2. We remand for the trial court to determine awards of reasonable appellate costs and fees for PCI and Dr. Graber.
[15] PCI and Dr. Graber separately ask that we enter an order awarding them reasonable costs and fees for having to defend themselves in this appeal. We agree. Although PCI and Dr. Graber note numerous procedural flaws in Olivares's prosecution of this appeal, our primary concern is with the obvious conclusion that Olivares has repeatedly abused the judicial process to harass Dr. Graber and others over the course of decades for an injury he sustained in 1998. Insofar as Olivares had an initial entitlement to some relief from that injury, Michigan resolved that matter—whether Olivares likes it or not—many years ago. Rather than accept a final judgment, however, Olivares has repeatedly sought to relitigate the same issues over and again across different forums with no basis to do so. Olivares's abusive litigation tactics have not been properly deterred.
[16] Accordingly, we agree with PCI and Dr. Graber that they are entitled to awards of reasonable appellate costs and fees in this matter, and we remand to the trial court for it to determine and enter those awards.
Conclusion
[17] For all of these reasons, we affirm the trial court's entry of summary judgment for PCI and Dr. Graber, and we remand for the court to determine awards of reasonable appellate costs and fees.

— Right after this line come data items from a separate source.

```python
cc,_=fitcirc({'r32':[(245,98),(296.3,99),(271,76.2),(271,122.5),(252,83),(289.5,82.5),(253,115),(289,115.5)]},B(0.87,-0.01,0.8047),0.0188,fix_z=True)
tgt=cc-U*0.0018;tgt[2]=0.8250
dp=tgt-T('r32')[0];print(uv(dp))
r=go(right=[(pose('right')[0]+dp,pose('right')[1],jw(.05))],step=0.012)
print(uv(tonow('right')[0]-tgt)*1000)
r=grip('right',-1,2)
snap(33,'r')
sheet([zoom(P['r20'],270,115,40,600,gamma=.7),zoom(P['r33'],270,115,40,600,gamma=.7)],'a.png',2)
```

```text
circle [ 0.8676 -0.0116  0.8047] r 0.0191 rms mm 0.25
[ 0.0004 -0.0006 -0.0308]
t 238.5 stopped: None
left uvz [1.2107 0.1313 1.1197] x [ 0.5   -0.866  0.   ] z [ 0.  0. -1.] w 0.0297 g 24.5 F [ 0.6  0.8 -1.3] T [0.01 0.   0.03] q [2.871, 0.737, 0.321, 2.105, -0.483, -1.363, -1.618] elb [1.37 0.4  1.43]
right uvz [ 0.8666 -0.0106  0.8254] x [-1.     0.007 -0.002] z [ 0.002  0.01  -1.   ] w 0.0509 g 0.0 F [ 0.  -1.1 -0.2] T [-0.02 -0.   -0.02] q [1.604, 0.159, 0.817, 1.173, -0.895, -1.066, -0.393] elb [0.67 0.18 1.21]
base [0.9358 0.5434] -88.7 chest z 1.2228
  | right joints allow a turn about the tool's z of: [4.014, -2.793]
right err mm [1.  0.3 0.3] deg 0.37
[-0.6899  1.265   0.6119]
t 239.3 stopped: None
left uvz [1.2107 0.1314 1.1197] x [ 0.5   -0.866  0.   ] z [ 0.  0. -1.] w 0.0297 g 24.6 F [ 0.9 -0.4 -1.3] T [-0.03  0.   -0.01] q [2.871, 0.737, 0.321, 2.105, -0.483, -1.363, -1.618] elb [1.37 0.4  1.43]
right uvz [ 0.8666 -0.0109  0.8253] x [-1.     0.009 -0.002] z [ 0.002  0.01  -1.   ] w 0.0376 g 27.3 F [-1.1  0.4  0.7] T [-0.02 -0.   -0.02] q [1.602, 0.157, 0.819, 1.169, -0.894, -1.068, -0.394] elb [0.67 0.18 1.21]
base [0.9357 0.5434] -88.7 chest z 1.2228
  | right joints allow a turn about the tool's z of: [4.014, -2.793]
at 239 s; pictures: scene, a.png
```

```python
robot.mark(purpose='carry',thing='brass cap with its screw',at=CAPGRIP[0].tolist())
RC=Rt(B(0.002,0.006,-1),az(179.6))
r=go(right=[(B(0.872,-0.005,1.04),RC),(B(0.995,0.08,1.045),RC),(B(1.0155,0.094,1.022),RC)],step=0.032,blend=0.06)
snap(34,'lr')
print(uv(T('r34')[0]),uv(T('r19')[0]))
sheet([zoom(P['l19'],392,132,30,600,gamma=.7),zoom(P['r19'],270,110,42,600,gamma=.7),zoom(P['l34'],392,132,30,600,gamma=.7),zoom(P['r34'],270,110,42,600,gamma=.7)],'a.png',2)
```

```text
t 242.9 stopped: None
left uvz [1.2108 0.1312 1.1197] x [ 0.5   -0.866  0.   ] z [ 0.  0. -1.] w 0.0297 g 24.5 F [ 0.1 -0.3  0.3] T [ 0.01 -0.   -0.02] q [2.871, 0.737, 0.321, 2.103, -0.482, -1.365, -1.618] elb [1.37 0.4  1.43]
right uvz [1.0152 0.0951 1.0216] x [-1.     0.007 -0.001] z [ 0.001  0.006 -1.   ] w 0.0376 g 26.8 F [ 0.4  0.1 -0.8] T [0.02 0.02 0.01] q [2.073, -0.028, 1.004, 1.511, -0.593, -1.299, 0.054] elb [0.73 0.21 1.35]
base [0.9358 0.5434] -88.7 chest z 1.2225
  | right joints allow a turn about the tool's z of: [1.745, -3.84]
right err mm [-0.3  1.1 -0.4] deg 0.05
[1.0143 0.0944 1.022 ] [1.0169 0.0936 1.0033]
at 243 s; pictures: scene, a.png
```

[18] Affirmed and remanded.
FOOTNOTES
1. Olivares's amended complaint also named Charles Williams as a defendant. However, Olivares later admitted to the trial court that his claims against Williams were in his role as a purported agent for PCI and not individually. Appellant's App. Vol. 2, p. 18. Olivares thus also stipulated that Williams, in any individual capacity, was not a party. Id.
2. The cover pages of Olivares's appendix volumes suggest two volume numbers; we follow the first stated volume number.
3. Olivares attempted to file additional amended complaints without the permission of the trial court.
4. PCI asks that we dismiss Olivares's appeal due to his numerous violations of our Appellate Rules. Although PCI's request is well taken, we instead opt to decide this appeal on its merits and remand to the trial court for it to determine a reasonable award of costs and fees to PCI and Dr. Graber for Olivares's substantive and procedural violations.
5. Likewise, Olivares's attempts to invoke the twenty-year limitations period for enforcement of judgments is a nonstarter.
Mathias, Judge.
Foley, J., and Felix, J., concur.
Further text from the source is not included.